Что же говорить о таких ничтожных предметах, как столы, стулья, дома, деревья, улицы. О них мы вовсе ничего не думаем: мы лишь инстинктивно угадываем их присутствие и, сообразно с их расположением и свойствами, согласуем свои движения. Мучительные тайны вещей ускользают от нас. Вследствие этого, мы так же спокойно ходим над безднами, как мухи по потолку. И только некоторые несчастливцы и безумцы обречены страдать болезненным стремлением угадывать тайный смысл обыденных слов и вещей.
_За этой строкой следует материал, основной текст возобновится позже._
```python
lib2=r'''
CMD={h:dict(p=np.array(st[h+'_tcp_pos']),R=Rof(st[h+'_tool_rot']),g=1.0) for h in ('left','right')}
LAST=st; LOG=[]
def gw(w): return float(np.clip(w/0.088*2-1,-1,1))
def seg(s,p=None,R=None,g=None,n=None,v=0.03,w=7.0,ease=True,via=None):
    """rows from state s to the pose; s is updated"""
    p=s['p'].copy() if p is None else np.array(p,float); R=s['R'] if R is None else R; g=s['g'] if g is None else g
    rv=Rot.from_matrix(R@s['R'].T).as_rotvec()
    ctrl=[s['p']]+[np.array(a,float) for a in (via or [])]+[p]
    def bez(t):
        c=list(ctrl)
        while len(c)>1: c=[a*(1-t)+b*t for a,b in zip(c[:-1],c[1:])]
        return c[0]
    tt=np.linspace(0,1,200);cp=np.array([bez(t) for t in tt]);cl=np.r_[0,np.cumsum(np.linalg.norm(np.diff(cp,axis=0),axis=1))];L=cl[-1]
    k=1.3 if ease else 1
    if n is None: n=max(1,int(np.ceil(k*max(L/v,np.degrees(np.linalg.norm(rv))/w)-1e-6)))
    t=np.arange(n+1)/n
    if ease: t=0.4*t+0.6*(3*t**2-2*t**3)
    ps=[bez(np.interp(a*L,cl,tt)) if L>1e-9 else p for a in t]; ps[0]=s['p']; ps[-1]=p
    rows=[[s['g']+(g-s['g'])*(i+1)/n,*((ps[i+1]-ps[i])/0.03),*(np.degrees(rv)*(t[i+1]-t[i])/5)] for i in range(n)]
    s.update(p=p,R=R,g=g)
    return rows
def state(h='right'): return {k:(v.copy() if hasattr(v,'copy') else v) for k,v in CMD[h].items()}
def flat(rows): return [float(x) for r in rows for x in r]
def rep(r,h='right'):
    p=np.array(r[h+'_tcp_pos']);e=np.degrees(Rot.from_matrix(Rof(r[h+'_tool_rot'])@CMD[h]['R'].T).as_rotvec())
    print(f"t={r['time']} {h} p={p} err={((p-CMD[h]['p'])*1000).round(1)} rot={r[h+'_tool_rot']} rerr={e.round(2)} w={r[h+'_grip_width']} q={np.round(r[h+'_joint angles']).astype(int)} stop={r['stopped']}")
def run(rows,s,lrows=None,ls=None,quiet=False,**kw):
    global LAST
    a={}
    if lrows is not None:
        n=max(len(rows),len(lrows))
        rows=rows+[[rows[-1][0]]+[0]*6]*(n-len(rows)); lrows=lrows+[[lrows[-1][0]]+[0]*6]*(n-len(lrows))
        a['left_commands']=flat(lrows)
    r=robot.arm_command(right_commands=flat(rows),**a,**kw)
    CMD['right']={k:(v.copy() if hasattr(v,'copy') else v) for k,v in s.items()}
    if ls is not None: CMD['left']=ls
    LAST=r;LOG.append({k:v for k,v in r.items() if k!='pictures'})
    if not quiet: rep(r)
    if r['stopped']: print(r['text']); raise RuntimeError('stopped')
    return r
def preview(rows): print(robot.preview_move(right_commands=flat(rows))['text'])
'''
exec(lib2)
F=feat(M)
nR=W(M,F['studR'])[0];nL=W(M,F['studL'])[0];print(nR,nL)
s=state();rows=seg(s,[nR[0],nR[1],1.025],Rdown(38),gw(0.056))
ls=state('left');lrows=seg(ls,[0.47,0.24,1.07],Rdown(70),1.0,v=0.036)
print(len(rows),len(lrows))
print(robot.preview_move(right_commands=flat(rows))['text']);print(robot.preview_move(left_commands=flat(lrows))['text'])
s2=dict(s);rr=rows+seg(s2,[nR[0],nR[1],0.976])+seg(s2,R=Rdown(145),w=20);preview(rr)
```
Карлейль написал свою философию одежды. Я сочувствую ему: я всегда был убежден, что мой сюртук нечто более важное, чем одеяние для верхней части тела. Все, каждый обыденный предмет возбуждает мое удивление и любопытство своим существованием. Мир, окружающий меня, кажется мне как бы огромным археологическим музеем. За нашей одеждой, за нашей утварью мне чудится таинственное присутствие гения нашей эпохи.

Но едва ли не самое любопытное в материальной обстановке нашей жизни это — факт существования улиц. Когда я думаю об улице наших дней (а мир давно узнал улицы; вероятно, еще со времен Атлантиды, с тех пор как стал делить землю и воздух), я мысленно притовополагаю ее понятию дома. Там, где кончается дом, там вступает в свои права улица. Это два отдельных мира, управляющихся своими особенными совершенно противоположными законами. Дом — место, где все — свои, где даже приходящие чужие рассматриваются, как свои. Улица, напротив, является местом, где все — чужие, где даже свои ведут себя друг с другом, как чужие. Таков этикет улицы. На улице не смеются, не плачут. На улице проходят мимо несчастия, мимо просьбы, мимо радости. Встречаясь друг с другом, люди смотрят один на другого, как на пустое место. Равнодушие — таков этикет улицы; холодность — такова ее маска. Если в вашем доме кто-либо из посетивших вас, даже совершенно посторонних, почувствует себя худо, вы обязаны оказать первую помощь. На улице вы хладнокровно проходите мимо; если вы наклонитесь над погибающим, вы почувствуете, что совершили неловкость: вы нарушили этикет улицы. На улице вы более, чем где-нибудь, далеки от людей, даже если бы вокруг вас совершалось оживленнейшее движение.